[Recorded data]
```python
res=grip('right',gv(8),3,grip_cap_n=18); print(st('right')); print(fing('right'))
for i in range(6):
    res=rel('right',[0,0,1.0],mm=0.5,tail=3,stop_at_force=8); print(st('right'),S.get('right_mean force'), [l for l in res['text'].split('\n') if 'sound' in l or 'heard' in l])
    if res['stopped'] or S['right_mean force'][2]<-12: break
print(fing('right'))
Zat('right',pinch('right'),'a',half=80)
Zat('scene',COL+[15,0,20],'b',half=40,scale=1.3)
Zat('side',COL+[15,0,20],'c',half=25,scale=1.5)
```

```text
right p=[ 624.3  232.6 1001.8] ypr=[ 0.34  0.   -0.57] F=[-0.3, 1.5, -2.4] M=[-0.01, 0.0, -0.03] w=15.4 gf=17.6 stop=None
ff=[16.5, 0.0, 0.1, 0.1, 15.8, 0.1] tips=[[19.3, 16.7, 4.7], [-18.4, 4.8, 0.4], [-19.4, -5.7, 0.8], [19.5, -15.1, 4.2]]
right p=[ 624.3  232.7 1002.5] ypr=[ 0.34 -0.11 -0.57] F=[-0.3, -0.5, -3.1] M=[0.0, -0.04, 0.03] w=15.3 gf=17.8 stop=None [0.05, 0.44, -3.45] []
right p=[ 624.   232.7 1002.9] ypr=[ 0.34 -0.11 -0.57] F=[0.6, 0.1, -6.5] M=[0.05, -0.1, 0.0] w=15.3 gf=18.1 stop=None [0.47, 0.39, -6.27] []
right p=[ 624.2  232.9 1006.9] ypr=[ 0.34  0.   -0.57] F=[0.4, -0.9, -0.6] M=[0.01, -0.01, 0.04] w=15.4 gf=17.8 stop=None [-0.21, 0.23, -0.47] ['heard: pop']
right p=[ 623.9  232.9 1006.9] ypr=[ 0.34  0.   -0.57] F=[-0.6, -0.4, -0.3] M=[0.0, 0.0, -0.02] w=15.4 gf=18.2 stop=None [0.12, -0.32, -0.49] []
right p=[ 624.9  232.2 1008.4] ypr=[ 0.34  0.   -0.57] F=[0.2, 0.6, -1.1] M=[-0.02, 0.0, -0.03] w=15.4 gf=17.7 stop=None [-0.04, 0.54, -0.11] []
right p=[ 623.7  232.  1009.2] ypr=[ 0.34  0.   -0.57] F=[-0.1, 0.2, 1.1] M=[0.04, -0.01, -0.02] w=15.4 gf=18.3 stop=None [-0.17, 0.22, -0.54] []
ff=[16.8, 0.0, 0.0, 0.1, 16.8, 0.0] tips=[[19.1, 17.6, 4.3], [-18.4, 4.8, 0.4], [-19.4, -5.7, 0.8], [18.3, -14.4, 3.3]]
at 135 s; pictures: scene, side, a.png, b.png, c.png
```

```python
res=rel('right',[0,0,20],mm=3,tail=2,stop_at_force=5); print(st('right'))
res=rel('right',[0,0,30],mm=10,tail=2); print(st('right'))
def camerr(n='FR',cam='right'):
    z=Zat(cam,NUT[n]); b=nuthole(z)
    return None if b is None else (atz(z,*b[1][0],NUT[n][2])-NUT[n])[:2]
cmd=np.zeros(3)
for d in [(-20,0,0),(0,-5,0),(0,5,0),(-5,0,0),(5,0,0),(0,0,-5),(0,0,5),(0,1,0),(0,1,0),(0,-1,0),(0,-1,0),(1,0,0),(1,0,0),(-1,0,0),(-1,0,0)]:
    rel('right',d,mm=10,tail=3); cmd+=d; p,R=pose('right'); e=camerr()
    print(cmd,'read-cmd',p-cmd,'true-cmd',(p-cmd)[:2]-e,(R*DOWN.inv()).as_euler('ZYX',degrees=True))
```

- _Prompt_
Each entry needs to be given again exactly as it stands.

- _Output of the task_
```python
res=grip('right',gv(8),3,grip_cap_n=18); print(st('right')); print(fing('right'))
for i in range(6):
    res=rel('right',[0,0,1.0],mm=0.5,tail=3,stop_at_force=8); print(st('right'),S.get('right_mean force'), [l for l in res['text'].split('\n') if 'sound' in l or 'heard' in l])
    if res['stopped'] or S['right_mean force'][2]<-12: break
print(fing('right'))
Zat('right',pinch('right'),'a',half=80)
Zat('scene',COL+[15,0,20],'b',half=40,scale=1.3)
Zat('side',COL+[15,0,20],'c',half=25,scale=1.5)
```

```text
right p=[ 624.3  232.6 1001.8] ypr=[ 0.34  0.   -0.57] F=[-0.3, 1.5, -2.4] M=[-0.01, 0.0, -0.03] w=15.4 gf=17.6 stop=None
ff=[16.5, 0.0, 0.1, 0.1, 15.8, 0.1] tips=[[19.3, 16.7, 4.7], [-18.4, 4.8, 0.4], [-19.4, -5.7, 0.8], [19.5, -15.1, 4.2]]
right p=[ 624.3  232.7 1002.5] ypr=[ 0.34 -0.11 -0.57] F=[-0.3, -0.5, -3.1] M=[0.0, -0.04, 0.03] w=15.3 gf=17.8 stop=None [0.05, 0.44, -3.45] []
right p=[ 624.   232.7 1002.9] ypr=[ 0.34 -0.11 -0.57] F=[0.6, 0.1, -6.5] M=[0.05, -0.1, 0.0] w=15.3 gf=18.1 stop=None [0.47, 0.39, -6.27] []
right p=[ 624.2  232.9 1006.9] ypr=[ 0.34  0.   -0.57] F=[0.4, -0.9, -0.6] M=[0.01, -0.01, 0.04] w=15.4 gf=17.8 stop=None [-0.21, 0.23, -0.47] ['heard: pop']
right p=[ 623.9  232.9 1006.9] ypr=[ 0.34  0.   -0.57] F=[-0.6, -0.4, -0.3] M=[0.0, 0.0, -0.02] w=15.4 gf=18.2 stop=None [0.12, -0.32, -0.49] []
right p=[ 624.9  232.2 1008.4] ypr=[ 0.34  0.   -0.57] F=[0.2, 0.6, -1.1] M=[-0.02, 0.0, -0.03] w=15.4 gf=17.7 stop=None [-0.04, 0.54, -0.11] []
right p=[ 623.7  232.  1009.2] ypr=[ 0.34  0.   -0.57] F=[-0.1, 0.2, 1.1] M=[0.04, -0.01, -0.02] w=15.4 gf=18.3 stop=None [-0.17, 0.22, -0.54] []
ff=[16.8, 0.0, 0.0, 0.1, 16.8, 0.0] tips=[[19.1, 17.6, 4.3], [-18.4, 4.8, 0.4], [-19.4, -5.7, 0.8], [18.3, -14.4, 3.3]]
at 135 s; pictures: scene, side, a.png, b.png, c.png
```

```python
res=rel('right',[0,0,20],mm=3,tail=2,stop_at_force=5); print(st('right'))
res=rel('right',[0,0,30],mm=10,tail=2); print(st('right'))
def camerr(n='FR',cam='right'):
    z=Zat(cam,NUT[n]); b=nuthole(z)
    return None if b is None else (atz(z,*b[1][0],NUT[n][2])-NUT[n])[:2]
cmd=np.zeros(3)
for d in [(-20,0,0),(0,-5,0),(0,5,0),(-5,0,0),(5,0,0),(0,0,-5),(0,0,5),(0,1,0),(0,1,0),(0,-1,0),(0,-1,0),(1,0,0),(1,0,0),(-1,0,0),(-1,0,0)]:
    rel('right',d,mm=10,tail=3); cmd+=d; p,R=pose('right'); e=camerr()
    print(cmd,'read-cmd',p-cmd,'true-cmd',(p-cmd)[:2]-e,(R*DOWN.inv()).as_euler('ZYX',degrees=True))
```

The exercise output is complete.